Liam - Tre mesi dopo
«Tesoro, svegliati» sussurrò una voce calda e premurosa.
Mi mossi sul mio letto, mentre una mano morbida e liscia mi regalava una carezza delicata sul viso.
Aprii gli occhi, strizzandoli, e mi ritrovai davanti il volto di Maria.
Sorrisi involontariamente. «Buongiorno, Mary»
«Buongiorno, bambino mio»
Avevo quasi venti anni, ormai, e lei continuava ancora a chiamarmi bambino, proprio come quando ne avevo dodici, ma la cosa in qualche modo mi piaceva, mi faceva sentire amato.
Allungai il braccio verso di lei, pronto per le analisi, ma Maria mi strinse la mano e scosse la testa, sorridente. «Oggi niente analisi»
«Perché?» domandai, perplesso.
«Ordini dall'alto» scherzò Maria.
«Come mai sei qui? C'è poco lavoro oggi?»
«Sono qui perché voglio fare una passeggiata con te nei giardini, è una giornata molto bella. Ti va?»
«Volentieri» acconsentii, «dammi solo qualche minuto per vestirmi»
Maria annuì e io mi alzai dal letto. Feci per sistemare le coperte, ma «faccio io, non preoccuparti» disse, fermandomi.
La ringraziai con un sorriso e andai in bagno. Mi lavai alla svelta e infilai un paio di jeans chiari e una semplice maglietta bianca a maniche corte, probabilmente il sole era caldo.
Guardai l'orario sul mio cellulare: erano le dieci del mattino.
Pensai alle analisi mancate, pensai al fatto che Maria mi avesse svegliato solo per una passeggiata -cosa che facevamo davvero poche volte- e mi sembrava tutto troppo strano.
I miei pensieri corsero agli esami che avevo fatto qualche giorno prima e mi si gelò il sangue nelle vene. Forse stavo male un'altra volta e Maria voleva prepararmi psicologicamente alle brutte notizie che poco dopo mi avrebbe dato la Turner.
O forse Maria aveva bisogno di stare un po' con me, dato che ultimamente la vedevo molto poco perché Zayn passava all'ospedale la maggior parte del suo tempo. Era sicuramente così.
Scossi la testa e presi un bel respiro, cercando di convincermi che andava tutto bene, così uscii dal bagno.
«Sono pronto, andiamo»
Maria mi guardò e mi sorrise dolcemente, come penso che farebbe una madre di fronte al proprio figlio, e poi uscì dalla stanza subito dopo di me.
Era davvero una giornata meravigliosa e il sole era proprio caldo come avevo immaginato.
Le foglie delle piante erano arancioni e i colori dell'autunno mi avvolsero in un abbraccio felice.
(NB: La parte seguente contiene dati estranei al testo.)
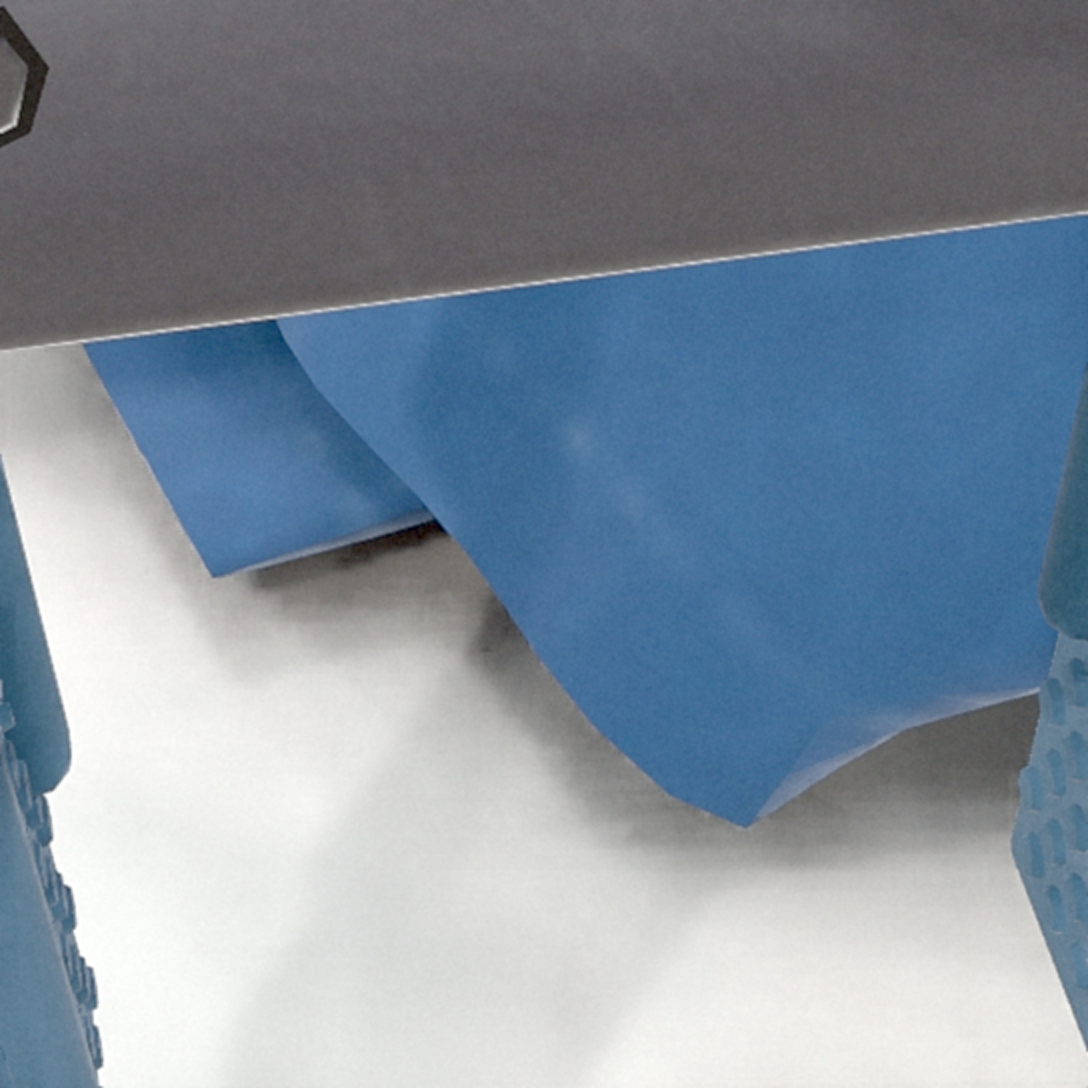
Adoravo l'autunno proprio come adoravo la primavera, per lo stesso motivo: i colori. In primavera gli alberi e le piante erano pieni di fiori dal bianco al rosa all'azzurro, mentre in autunno le foglie assumevano ogni sfumatura del tramonto.
Tutto era più allegro nei giardini, soprattutto se paragonato ai tristi colori dell'interno dell'ospedale.
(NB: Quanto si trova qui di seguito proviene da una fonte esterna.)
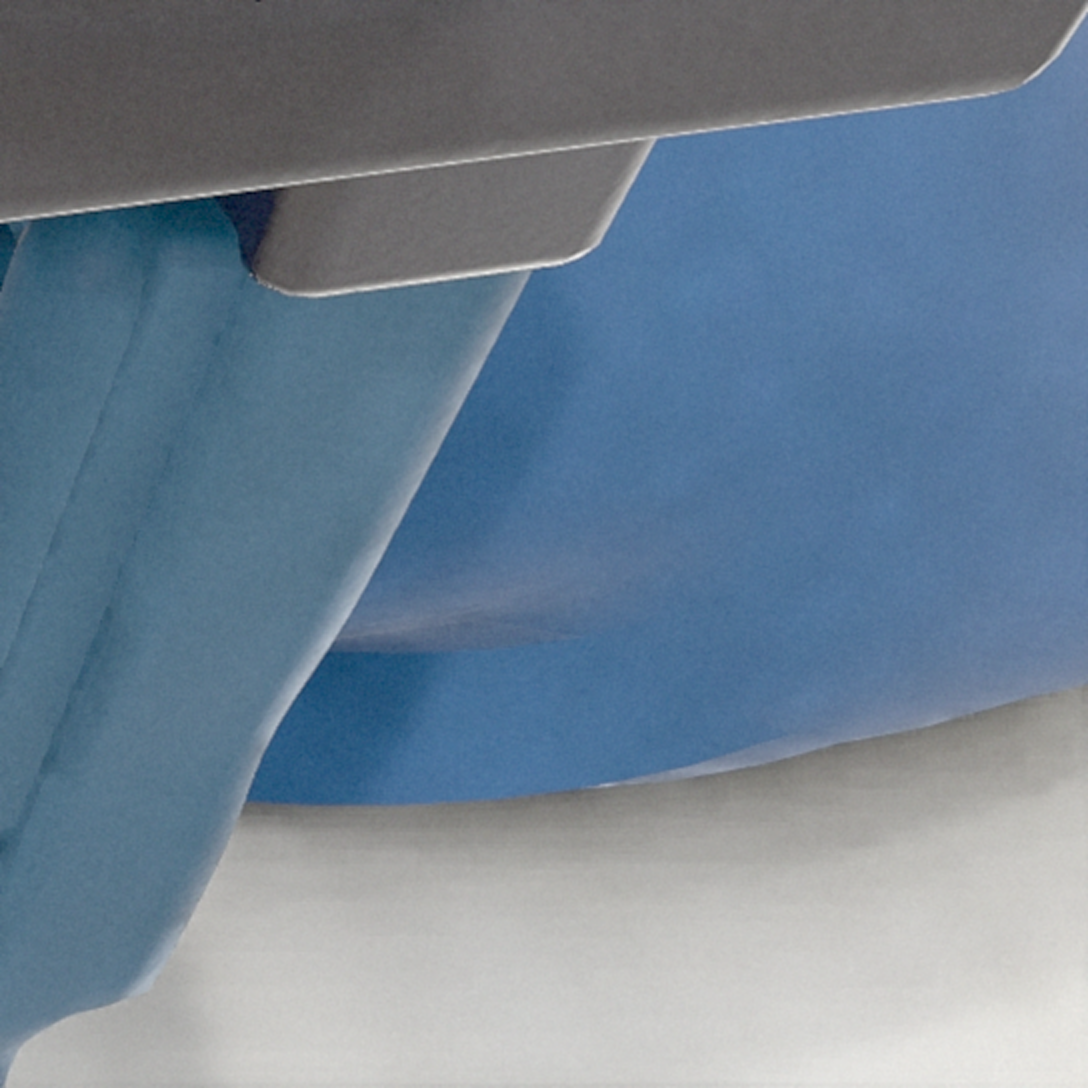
«Non hai freddo in maniche corte?» mi chiese Maria, preoccupata per me come sempre.
«Stai tranquilla, sto benissimo» la rassicurai.
«Andiamo a prendere qualcosa al bar e poi veniamo a sederci su una di queste panchine al sole?» propose, e io annuii. Infatti il mio stomaco, brontolando, decise che quella era un'ottima idea.
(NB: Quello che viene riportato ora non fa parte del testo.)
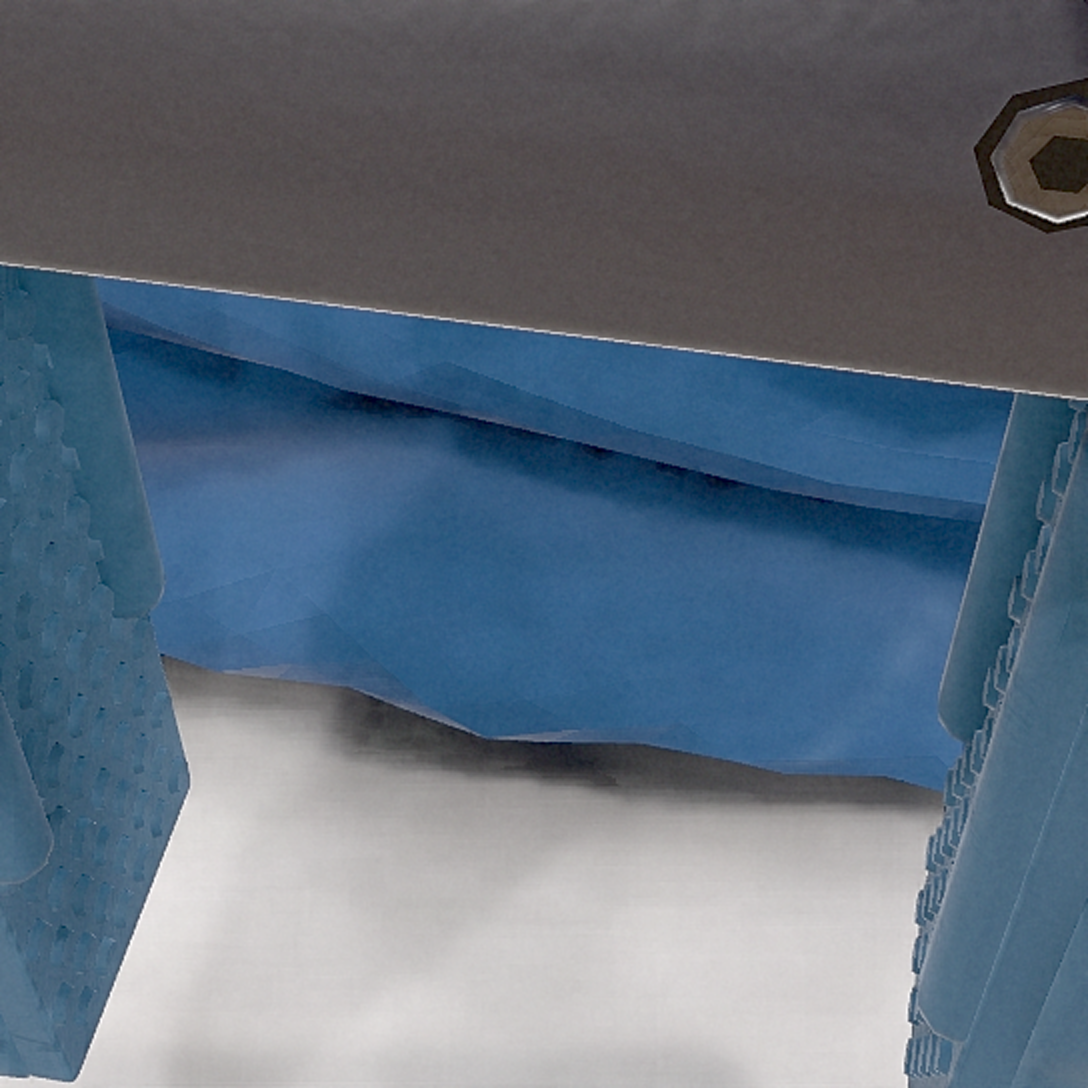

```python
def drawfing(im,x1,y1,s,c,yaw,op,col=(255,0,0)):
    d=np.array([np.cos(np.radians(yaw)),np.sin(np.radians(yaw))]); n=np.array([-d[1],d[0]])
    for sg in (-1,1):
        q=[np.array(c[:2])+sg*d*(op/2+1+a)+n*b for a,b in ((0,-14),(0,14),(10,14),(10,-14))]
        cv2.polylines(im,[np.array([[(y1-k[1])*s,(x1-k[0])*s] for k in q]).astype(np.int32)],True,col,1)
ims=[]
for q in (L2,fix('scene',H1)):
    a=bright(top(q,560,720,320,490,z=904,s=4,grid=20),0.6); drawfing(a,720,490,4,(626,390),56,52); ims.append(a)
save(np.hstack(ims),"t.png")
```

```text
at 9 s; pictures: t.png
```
Così entrammo al bar e Maria insistette per pagarmi il caffè e la brioche che avevo scelto. La ringraziai scoccandole un bacio sulla guancia, poi prendemmo la nostra colazione e tornammo fuori, accomodandoci su una panchina.
«Stamattina il tuo bello non viene?» domandò, dando un morso alla sua pasta.
Scossi la testa. «Viene verso sera, la sua sorella più piccola ha la febbre e deve rimanere con lei»
«Allora ho scelto la giornata giusta per venire da te»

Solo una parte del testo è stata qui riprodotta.